Le Vatican a interpellé, mardi 12 août, les responsables musulmans du monde entier sur la situation en Irak et notamment celle de sa minorité chrétienne.

"Il leur a demandé d'être plus fermes et moins ambigus dans la dénonciation des crimes des jihadistes de l'Etat islamique."

Avec notre correspondant à Rome,  Antoine-Marie Izoard

Voici des semaines que le pape François attire l'attention de la communauté internationale sur la situation des chrétiens en Irak chassés par les jihadistes de l'Etat islamique (EI) ou forcés à se convertir.

Cette fois-ci, dans un communiqué au ton inhabituellement ferme, le Vatican s'adresse au monde musulman et lui demande « une prise de position claire, courageuse » face à la situation dramatique des chrétiens, des autres communautés religieuses et dites minoritaires en Irak.

Les responsables du dialogue interreligieux au Vatican demandent une condamnation unanime et « sans aucune ambigüité » de ces crimes. Sans cette condamnation, s'interroge Rome, quelle crédibilité pourrait encore avoir le dialogue interreligieux patiemment poursuivi ces dernières années.

Dans cette longue déclaration, le Vatican énumère encore les actions criminelles indicibles des jihadistes et cite entre autres la pratique exécrable de la décapitation, la crucifixion, la pendaison de cadavres sur les places publiques ou encore l'enlèvement de femmes et de jeunes filles.
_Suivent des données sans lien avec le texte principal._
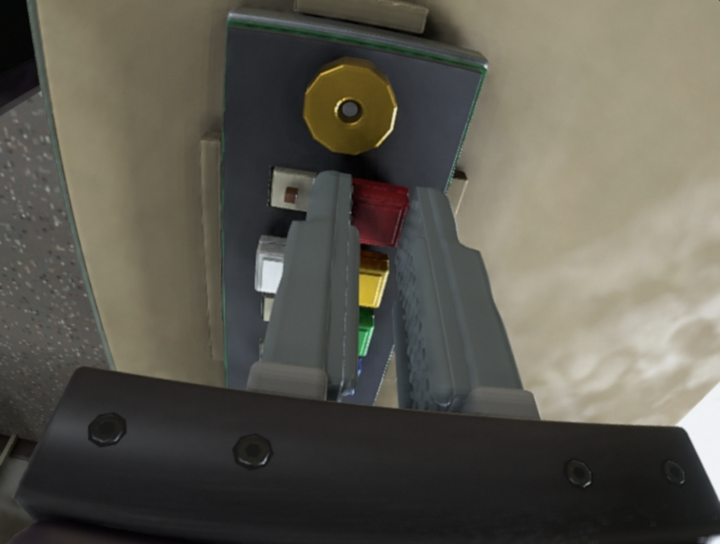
Dans cet appel essentiellement adressé aux leaders musulmans à travers le monde, le Vatican assure qu'« aucune cause, et sûrement pas une religion, ne saurait justifier une telle barbarie ».

« Les musulmans ne doivent pas se taire »

En France, Dalil Boubakeur, recteur de la Mosquée de Paris et président du Conseil français du culte musulman (CFCM) reconnait qu'il faudrait parler plus fort.

                    Je souhaite que les pays musulmans sortent un petit peu de leur réserve ou de leur froideur par rapport au massacre des chrétiens et des yézidis. C'est un cas où les musulmans ne doivent pas se taire, ça, c'est ma conviction personnelle.                
Dalil Boubakeur, recteur de la Grande Mosquée de Paris.